Laura Pausini: “Pianobar? Mio padre mi ha insegnato un aspetto. Successo? Mi manca che non mi si fili nessuno”. Laura Pausini ricorda i suoi primi passi nel mondo della musica da quando era poco più che una bambina in una intervista a ‘Tv Sorrisi e Canzoni’. Ve ne proponiamo alcuni passaggi.
Partiamo da quando tutto è cominciato tutto.
«La partenza è stata il 16 maggio 1982, giorno del mio ottavo compleanno, quando ho cantato “Dolce Remi” di fronte al pubblico del ristorante Napoleone di Bologna, dove mio babbo faceva pianobar».
Cosa l’affascinava del pianobar, il mestiere di papà Fabrizio?
«Intanto mi piaceva sentire la sua voce. Poi nelle canzoni trovavo me stessa, perché le canzoni sono malinconia e sogno, e questo rispecchiava il mio carattere… Da piccola mi piaceva rimanere da sola con la musica perché ci ritrovavo le mie inquietudini e le mie gioie».
Uno pensa che fare il pianobar sia facile: vai lì, accendi la tastiera e suoni.
«No, no. C’era tantissimo studio, e poi montare tutto all’arrivo e smontare alla fine… Mio babbo mi ha sempre fatto capire che ci voleva disciplina, anche se io all’inizio l’ho vissuto come un hobby: meglio il pianobar che andare a danza! Ho sempre sognato di fare pianobar, ma ho anche sempre pensato che non avrei potuto farlo di professione. Per me era già un sogno avere un padre che faceva musica e seguirlo ogni tanto. Fino ai 16 anni mia mamma mi ha lasciato andare con lui solo al venerdì e al sabato sera; solo durante le vacanze estive andavo tutti i giorni con lui a Cervia».
Quanto ci mette a imparare una canzone?
«Visto che di solito mi scrivo i testi, il problema non è imparare le canzoni, ma le versioni definitive. Durante la scrittura mi succede di cambiare qualche parola, e così sul palco capita che io “modifichi” pezzi anche famosi perché mi torna in mente quel che avevo scritto prima di registrarli.
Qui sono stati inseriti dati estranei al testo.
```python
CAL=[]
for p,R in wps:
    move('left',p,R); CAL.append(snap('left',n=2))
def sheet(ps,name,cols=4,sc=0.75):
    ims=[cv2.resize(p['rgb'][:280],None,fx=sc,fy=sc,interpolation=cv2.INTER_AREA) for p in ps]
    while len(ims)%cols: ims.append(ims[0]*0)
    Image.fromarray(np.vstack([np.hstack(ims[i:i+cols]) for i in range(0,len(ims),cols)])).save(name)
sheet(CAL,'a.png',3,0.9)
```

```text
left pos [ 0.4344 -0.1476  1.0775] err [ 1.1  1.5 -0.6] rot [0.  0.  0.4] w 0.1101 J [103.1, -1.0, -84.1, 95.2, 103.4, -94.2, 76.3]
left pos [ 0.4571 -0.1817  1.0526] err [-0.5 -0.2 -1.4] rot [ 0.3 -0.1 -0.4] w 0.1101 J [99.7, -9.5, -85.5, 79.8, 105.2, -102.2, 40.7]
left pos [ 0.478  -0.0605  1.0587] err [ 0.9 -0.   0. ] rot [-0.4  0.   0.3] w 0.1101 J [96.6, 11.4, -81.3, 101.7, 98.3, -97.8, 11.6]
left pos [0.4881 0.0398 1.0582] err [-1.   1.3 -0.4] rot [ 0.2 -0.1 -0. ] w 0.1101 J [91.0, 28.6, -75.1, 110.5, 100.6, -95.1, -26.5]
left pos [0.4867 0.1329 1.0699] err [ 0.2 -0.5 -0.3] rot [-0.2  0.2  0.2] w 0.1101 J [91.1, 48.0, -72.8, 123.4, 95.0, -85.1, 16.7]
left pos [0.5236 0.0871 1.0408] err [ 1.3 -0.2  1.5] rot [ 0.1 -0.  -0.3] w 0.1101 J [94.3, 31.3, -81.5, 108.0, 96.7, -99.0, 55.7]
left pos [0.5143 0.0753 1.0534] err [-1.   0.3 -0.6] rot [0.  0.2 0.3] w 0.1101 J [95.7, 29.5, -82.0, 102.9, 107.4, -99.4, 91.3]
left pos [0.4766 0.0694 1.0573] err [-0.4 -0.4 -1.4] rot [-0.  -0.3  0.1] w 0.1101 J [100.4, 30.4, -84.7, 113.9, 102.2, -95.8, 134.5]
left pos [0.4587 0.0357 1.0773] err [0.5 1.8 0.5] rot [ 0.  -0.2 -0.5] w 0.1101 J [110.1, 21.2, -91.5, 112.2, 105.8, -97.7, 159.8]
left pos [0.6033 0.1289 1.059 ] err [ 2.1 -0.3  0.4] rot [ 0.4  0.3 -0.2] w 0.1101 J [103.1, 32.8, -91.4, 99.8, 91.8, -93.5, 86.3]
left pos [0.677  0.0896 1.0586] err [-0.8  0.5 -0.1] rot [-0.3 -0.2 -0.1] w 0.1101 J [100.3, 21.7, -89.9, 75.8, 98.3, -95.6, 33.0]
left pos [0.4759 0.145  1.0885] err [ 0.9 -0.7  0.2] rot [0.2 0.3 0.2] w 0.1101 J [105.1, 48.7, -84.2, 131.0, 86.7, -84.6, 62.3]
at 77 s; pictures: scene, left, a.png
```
Non sono bravissima con la memoria».
Laura Pausini: “Pianobar? Mio padre mi ha insegnato che occorre disciplina”
Ma come!? Dopo anni di dischi e di tour?
«Infatti! Penso che mi abbia abituata male il pianobar. Dopo la sera di “Dolce Remi”, mio babbo mi ha detto: “Davvero vuoi cantare?”. E lì ho preparato un quadernone con dieci canzoni. In dieci anni di pianobar i quadernoni sono diventati 30, e visto che all’inizio mi vergognavo, tenevo sempre gli occhi fissi su quelli. Oggi il mio quadernone è il prompter (un monitor su cui scorrono i testi, ndr): non lo guardo quasi mai, ma mi dà sicurezza. Un po’ come gli occhiali da sole: quando passeggiavo per il paese, me li mettevo sempre se sapevo che avrei potuto incontrare il famoso Marco di “La solitudine”».
A proposito di canzoni ancora da cantare: lei si è esibita in tutto il mondo, ma non ancora in Asia. Come mai?
«All’inizio della carriera, prima è esplosa l’Europa, poi l’America. Per “coprire” questi territori, parlando come se fosse “Risiko”, avevo i calendari pieni e per otto anni non sono mai stata a casa. Quando l’Asia si è accorta di me, le cose non si incastravano mai».
Ma non l’ha dimenticata, vero?
«No! Ma le dirò che da quando c’è mia figlia Paola, mi piace sapere che ci sono posti dove non sono mai andata e potrei visitare solo con lei, anche non per lavoro! Non mi va di andare in giro soltanto per cantare. Dopo tanti anni, probabilmente c’è voluto l’arrivo di Paola per capire che a Laura di Solarolo mancano un po’ le cose normali. Mi manca anche il fatto che non mi si fili nessuno».